First, because the study of Cotton et al (2) had actually begun 2 years before the study of Pickhardt et al (1), older technology was used. The features of this technology were thicker lower resolution CT section collimation (in several sites) and older image visualization software, including use of primary two-dimensional rather than primary three-dimensional endoluminal interpretation. To what extent the older technology affected the performance of CT colonography in the study of Cotton et al (2) is unclear, but it probably did not help. Second, there was no documentation of the adequacy of preprocedure colon cleansing or air insufflation, key elements of proper CT colonographic technique. Third, no fecal tagging was used. Fourth, underestimation of the steep learning curve for CT colonography was also evident. For example, prior to commencement of the study, the radiologists were required to have read images in only 10 proved CT colonographic training cases, whereas the consensus among radiologists experienced in CT colonography is that images in at least 25, preferably 50, training cases be examined to acquire interpretative competence (4).

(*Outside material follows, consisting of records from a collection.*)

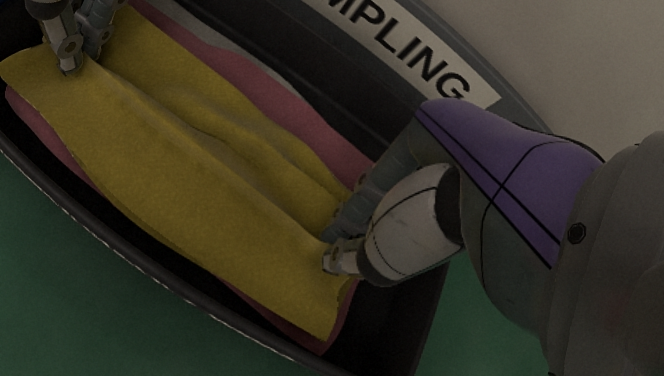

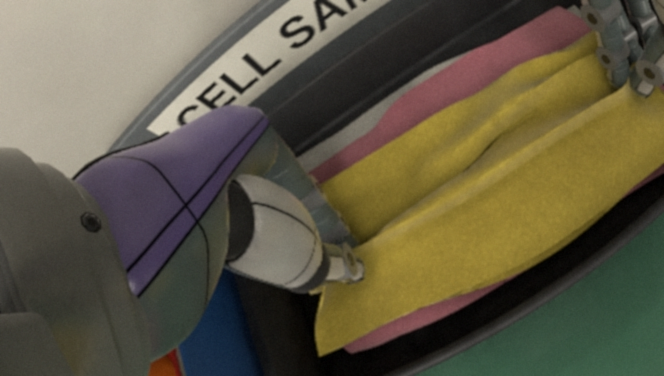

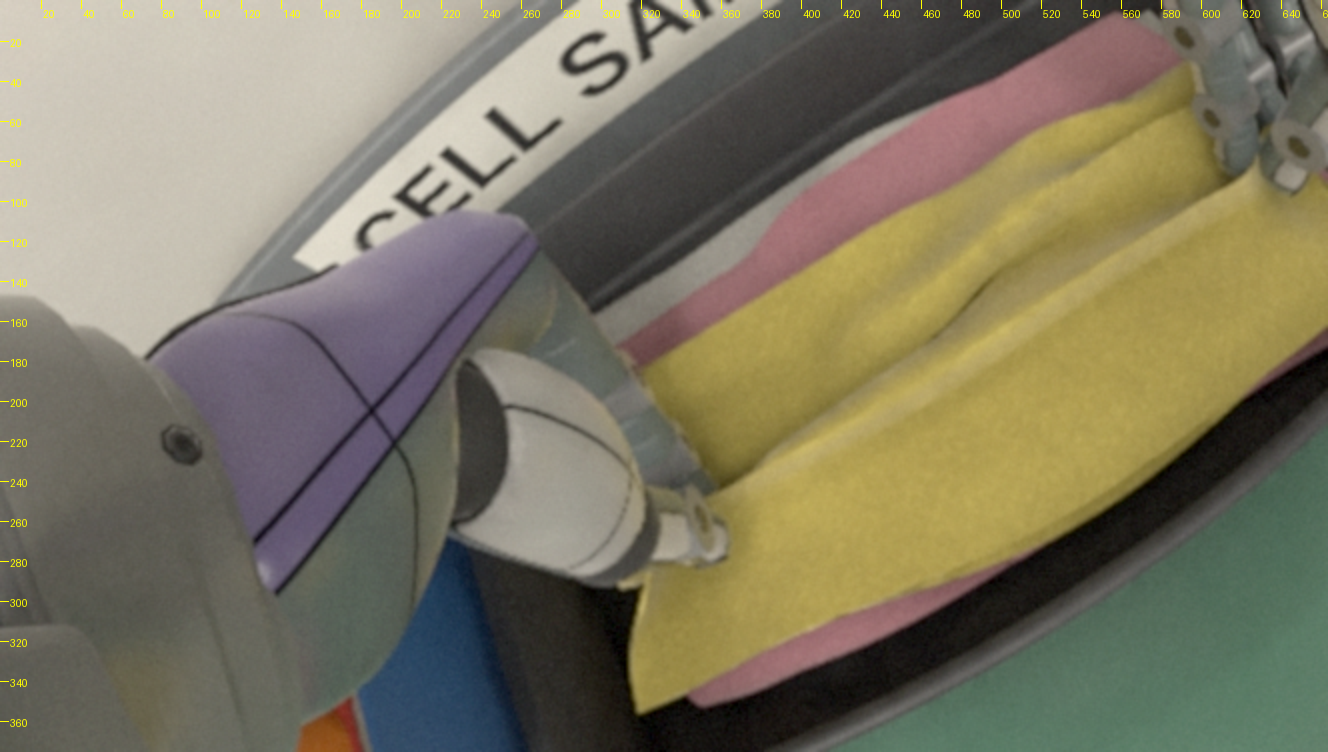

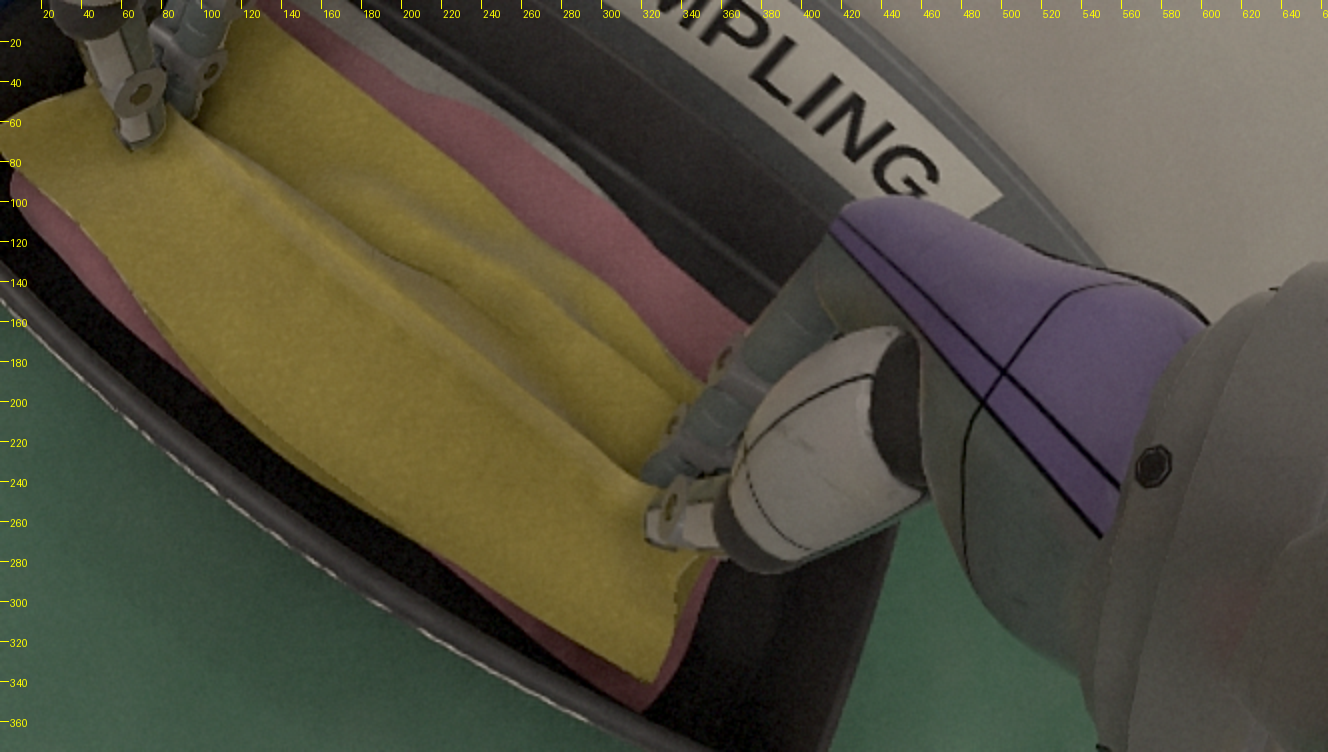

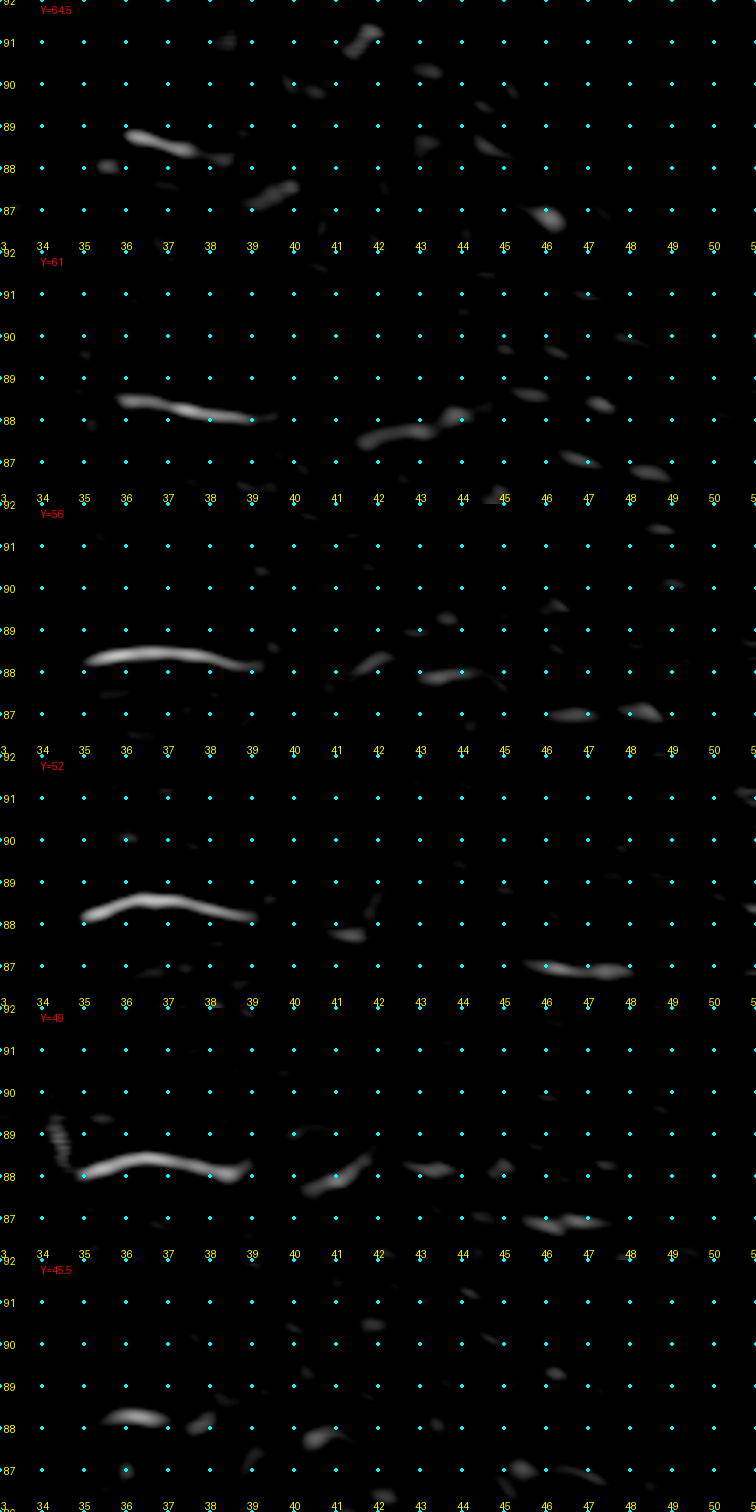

Moreover, patient recruitment was slow and uneven, with only one of nine participating centers achieving sufficient experience (184 patients) to have an acceptable performance for interpretation. In that center, the sensitivity for detection of polyps that were 10 mm in diameter or larger was 82%, which more closely approached the results of the trial of Pickhardt et al (1). Overall, in 70% of the study patient volume, patients were seen by radiologists in the eight other centers, where the average case volume was only 54 patients. For these radiologists, the combined sensitivity for patients with polyps that were 10 mm in diameter or larger was only 24%. (For radiologists in the study of Pickhardt et al [1], it was 96%.) In addition to the very low case volume, the radiologists who participated in the trial of Cotton et al (2) were provided little continuous learning, as there was no provision for case-by-case reader feedback.

A final concern was that Cotton et al (2) reported their results by using two descriptors, which created a potentially negative bias against CT colonography. First, the polyp threshold size used for summary result reporting was set at only a 6-mm diameter. Because the sensitivity of CT colonography is known to decline with very small polyp sizes, the apparent performance of CT colonography thus worsened. With the 6-mm-diameter threshold size, the potential clinical significance of polyps of intermediate size (7–9-mm diameter) was thus exaggerated. In contrast, Pickhardt et al (1) chose the 8-mm-diameter reporting threshold size as more clinically relevant for reporting polyps of intermediate size.

The second difference was that in the study of Cotton et al (2) reporting of results involved description of detected abnormalities as "lesions." Because various small benign nonneoplastic mucosal elevations, such as hyperplastic tags and lymphoid follicles, were considered together with true adenomas, the performance of CT colonography suffered compared with that of optical colonoscopy, which performed well at helping to find and allowing removal of numerous tiny innocent nonneoplastic lesions. Once again, it is of note that Pickhardt et al (1) chose to report results by using the more specific terms adenoma versus nonadenoma. Tellingly, further analysis of data in their series revealed that 40% of polyps that were 6 mm or larger in diameter were nonadenomas (8). Thus, for these lesions, referral for colonoscopic polypectomy would have yielded little health benefit in terms of cancer prevention.

What Have We Learned?
Several lessons, conclusions, and questions emerge from comparison of these reports.

First is the issue of nomenclature and standards for reporting of results. Since CT colonography is an imaging technique largely developed by diagnostic radiologists but with very specific applications to optical colonoscopy and colon cancer prevention, all definitions, inferences, and conclusions will have to be very precisely drawn. Ideally, future trials with CT colonography will be designed with clearer agreement on outcome criteria. A blueprint for result reporting in clinical research about CT colonography has been offered by radiologists such as Dachman and Zalis (9).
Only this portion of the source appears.